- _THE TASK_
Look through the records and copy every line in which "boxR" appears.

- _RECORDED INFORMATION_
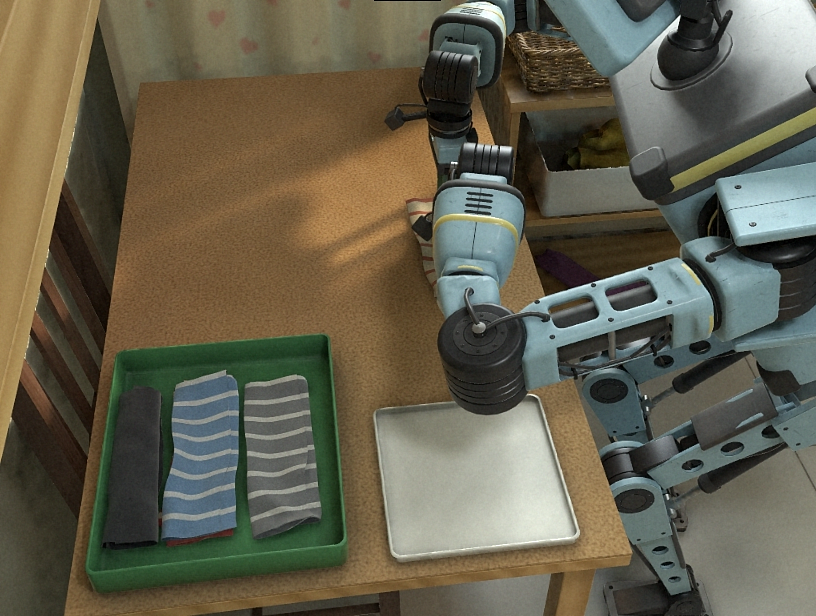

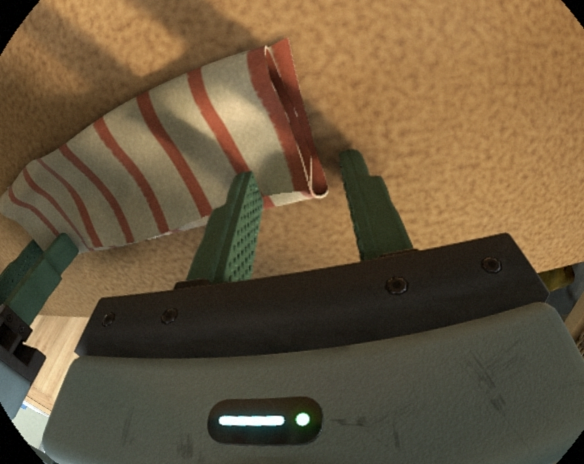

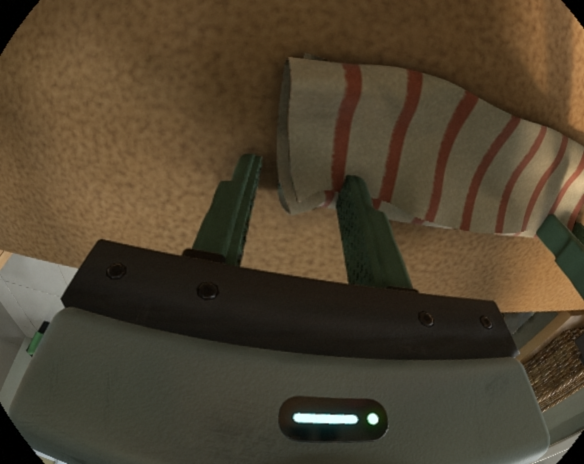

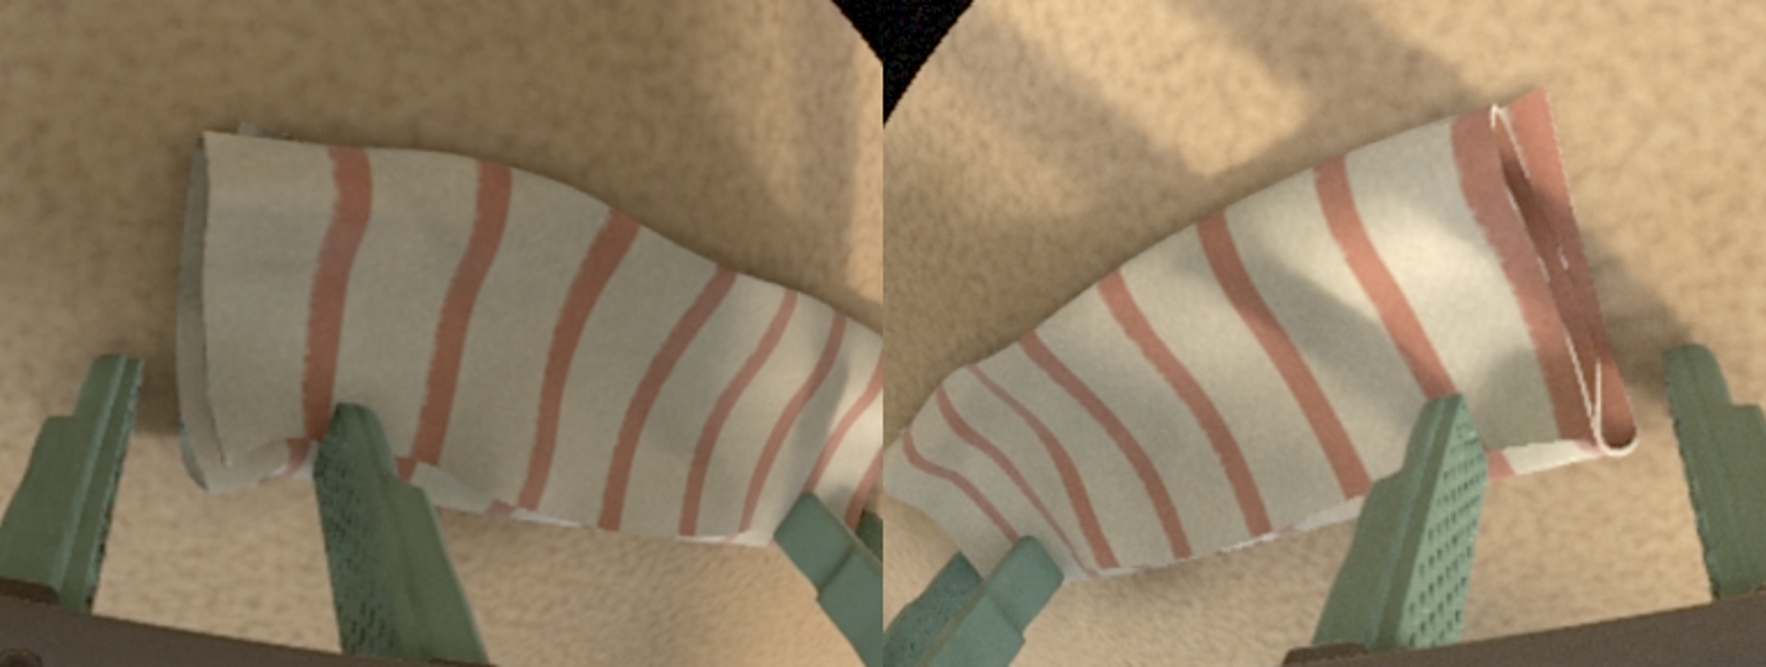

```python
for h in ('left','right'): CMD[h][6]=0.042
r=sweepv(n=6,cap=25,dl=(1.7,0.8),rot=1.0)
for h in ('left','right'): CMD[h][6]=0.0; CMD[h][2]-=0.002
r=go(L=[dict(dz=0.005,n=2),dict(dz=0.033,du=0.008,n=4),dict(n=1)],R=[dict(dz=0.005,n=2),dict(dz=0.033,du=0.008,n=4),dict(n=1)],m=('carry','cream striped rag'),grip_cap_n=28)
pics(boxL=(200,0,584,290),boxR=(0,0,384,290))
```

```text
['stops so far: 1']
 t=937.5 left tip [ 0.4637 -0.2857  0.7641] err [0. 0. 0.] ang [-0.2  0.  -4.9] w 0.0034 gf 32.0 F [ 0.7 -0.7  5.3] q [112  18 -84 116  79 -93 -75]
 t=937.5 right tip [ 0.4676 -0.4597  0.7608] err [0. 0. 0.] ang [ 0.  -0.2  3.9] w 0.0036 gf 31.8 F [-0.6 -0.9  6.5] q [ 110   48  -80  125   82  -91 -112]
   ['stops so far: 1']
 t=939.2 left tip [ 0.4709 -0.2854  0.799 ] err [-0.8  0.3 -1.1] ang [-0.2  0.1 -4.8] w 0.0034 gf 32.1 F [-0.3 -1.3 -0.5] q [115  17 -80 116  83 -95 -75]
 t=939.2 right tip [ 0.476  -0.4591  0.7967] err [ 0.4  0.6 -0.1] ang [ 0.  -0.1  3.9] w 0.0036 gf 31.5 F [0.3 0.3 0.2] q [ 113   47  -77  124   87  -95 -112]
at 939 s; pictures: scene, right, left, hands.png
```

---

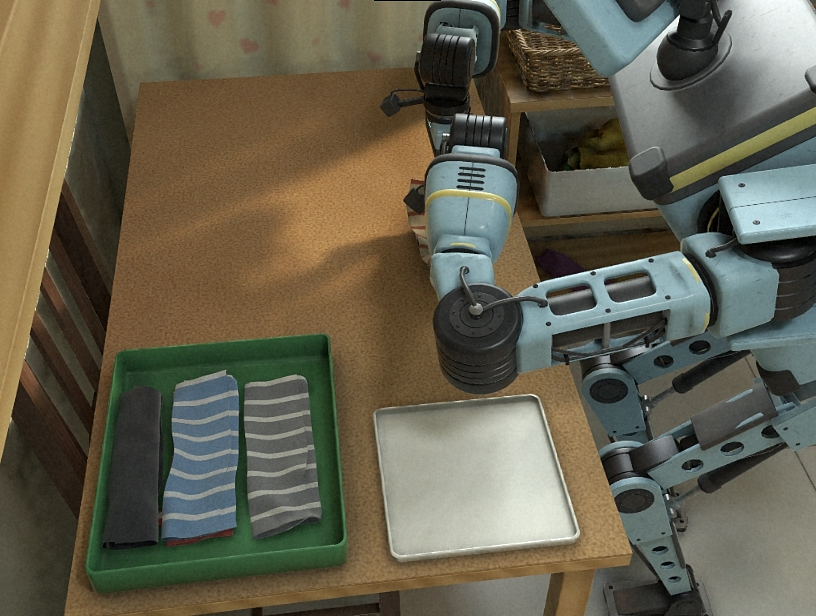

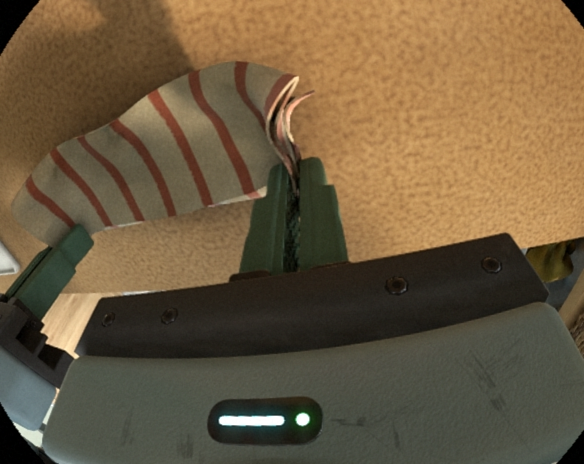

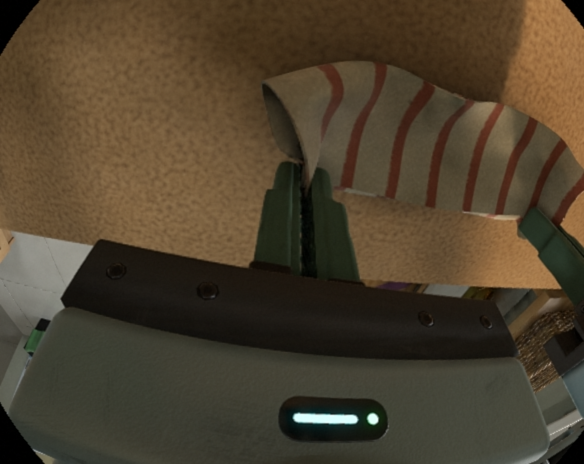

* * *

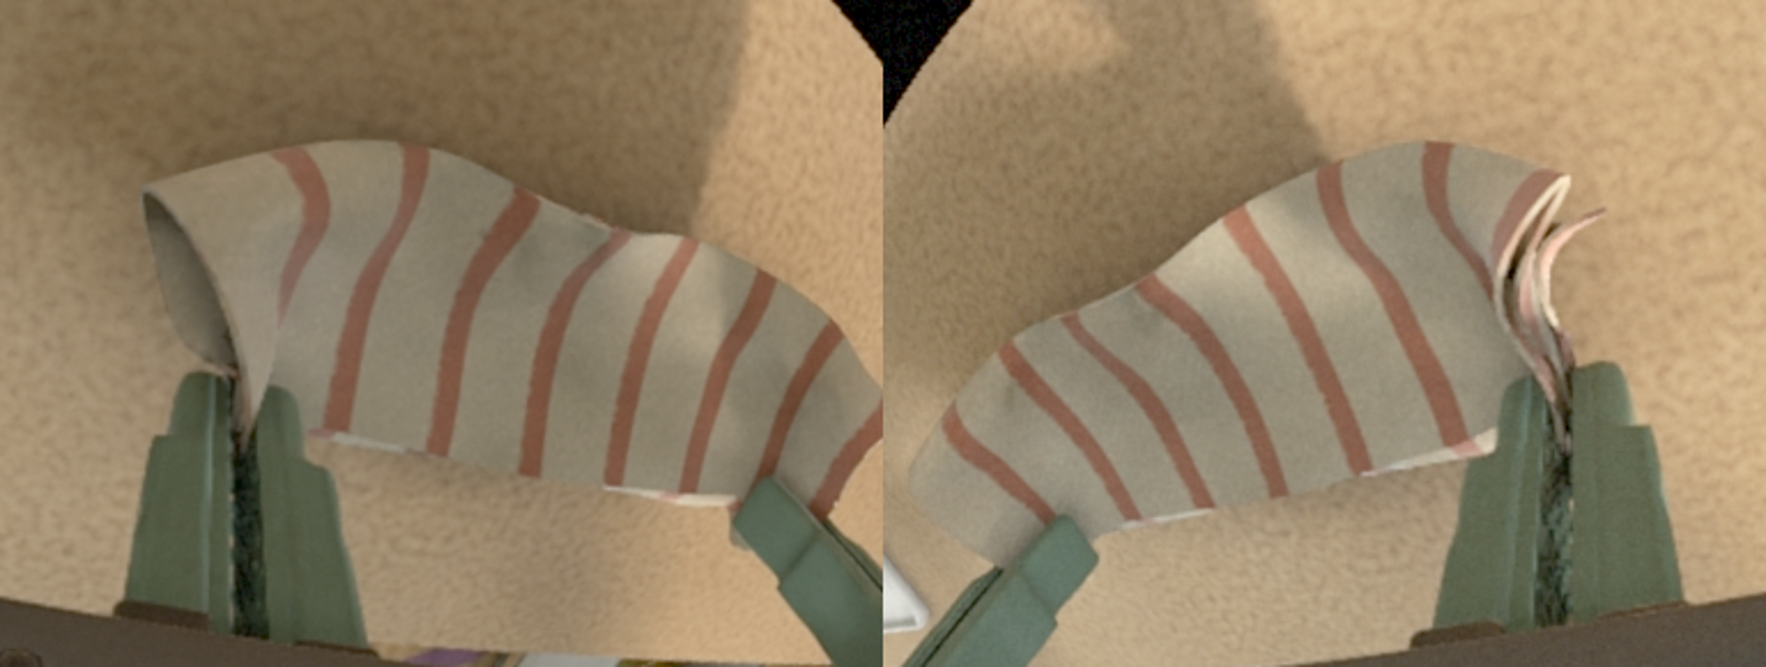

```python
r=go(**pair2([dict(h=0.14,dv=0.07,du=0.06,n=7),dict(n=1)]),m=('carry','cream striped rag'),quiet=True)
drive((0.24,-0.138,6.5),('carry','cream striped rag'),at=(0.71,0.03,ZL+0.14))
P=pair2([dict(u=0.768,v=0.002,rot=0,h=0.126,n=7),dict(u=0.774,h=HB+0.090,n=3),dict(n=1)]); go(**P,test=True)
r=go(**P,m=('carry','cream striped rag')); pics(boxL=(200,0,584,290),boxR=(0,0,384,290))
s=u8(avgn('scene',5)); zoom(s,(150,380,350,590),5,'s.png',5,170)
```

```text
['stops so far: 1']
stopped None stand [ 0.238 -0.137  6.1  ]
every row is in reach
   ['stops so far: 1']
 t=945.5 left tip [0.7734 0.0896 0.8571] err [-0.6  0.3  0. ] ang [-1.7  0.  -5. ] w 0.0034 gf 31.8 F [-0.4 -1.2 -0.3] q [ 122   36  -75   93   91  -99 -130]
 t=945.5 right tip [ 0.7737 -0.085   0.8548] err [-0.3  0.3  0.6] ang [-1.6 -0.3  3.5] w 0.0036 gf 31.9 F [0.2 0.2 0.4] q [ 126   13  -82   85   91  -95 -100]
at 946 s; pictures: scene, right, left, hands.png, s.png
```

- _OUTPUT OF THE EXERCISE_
pics(boxL=(200,0,584,290),boxR=(0,0,384,290))
r=go(**P,m=('carry','cream striped rag')); pics(boxL=(200,0,584,290),boxR=(0,0,384,290))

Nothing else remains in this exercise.